Costs in this category include rent expense and landlord pass through costs for our manufacturing facility. The total costs in this category are divided by the total production volume.

 

Occupancy Costs:

 

Costs in this category include utilities, repairs, maintenance, security, property taxes and insurance. The total costs in this category are divided by the total production volume.

 

Infrastructure Support:

 

The costs in this category are primarily costs of personnel needed to support manufacturing.

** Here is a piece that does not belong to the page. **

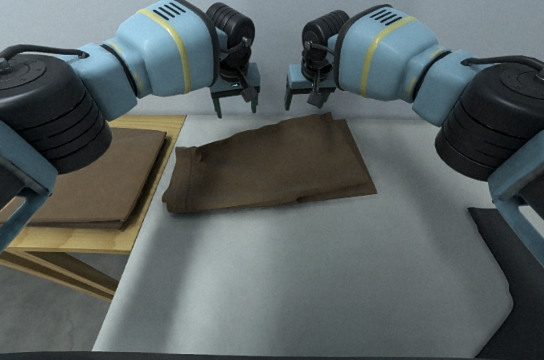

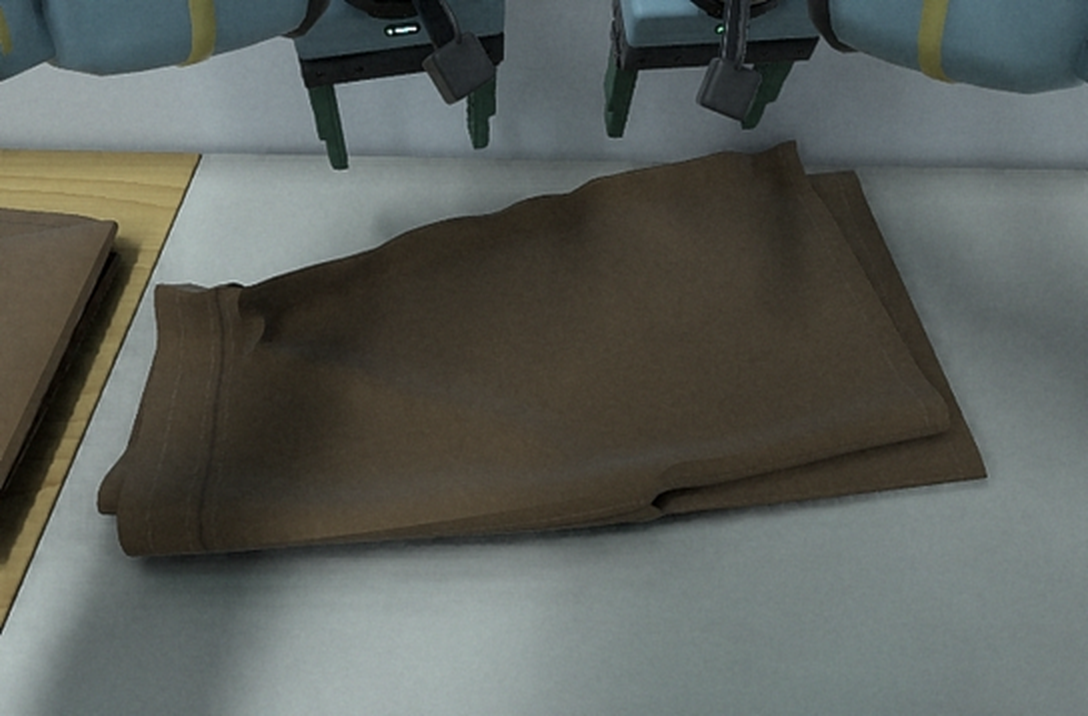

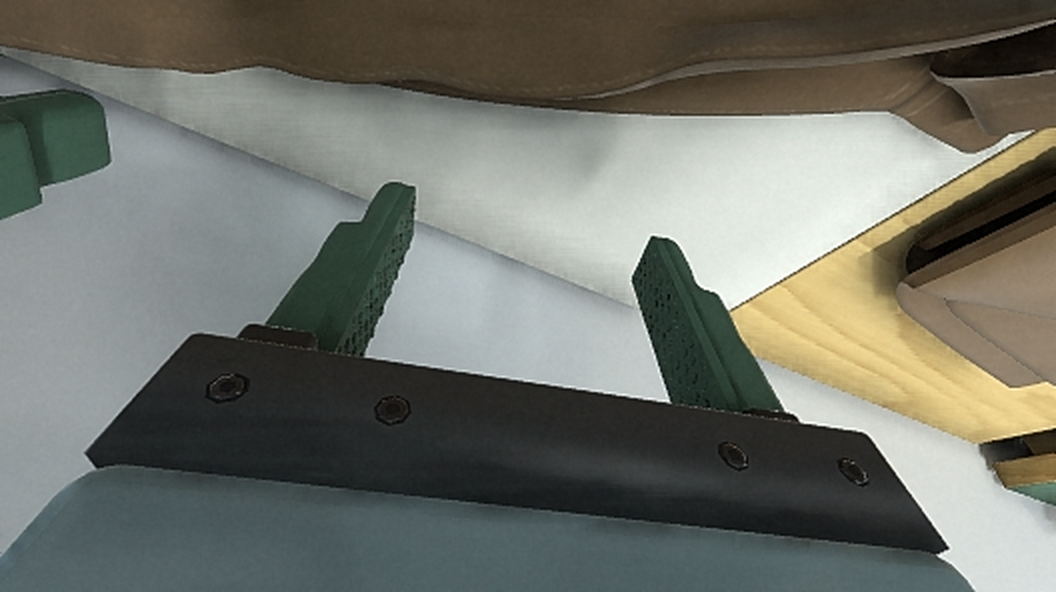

The departments included in this category are information technology, purchasing, receiving, facilities, patents, health and safety (including hazardous waste

 

3

 

costs), finance, HR, QA, ADQC, document control.  We ask each department manager for an estimate of the percentage his/her department spends supporting manufacturing and we apply that percentage to the department’s budget on a department by department basis.

 

Estimated Total API Cost per Kilogram

 

*Isis’ Fully Absorbed Cost of Goods does not include import duties, VAT or other taxes, which Akcea will be responsible for paying in addition to Isis’ Fully Absorbed Cost of Goods.

 

CMO:  If Isis uses a Third Party CMO, as permitted by this Agreement, Fully Absorbed Cost of Goods will mean the amounts paid to the CMO plus costs associated with acquisition from such manufacturer.

 

4

 

SCHEDULE 13.9

 

FORMATION AGREEMENTS

 

1.                                      Services Agreement by and between Isis Pharmaceuticals, Inc. and Akcea Therapeutics, Inc., dated December 18, 2015.

 

2.                                      Akcea Therapeutics, Inc. Investor Rights Agreement, dated December 18, 2015.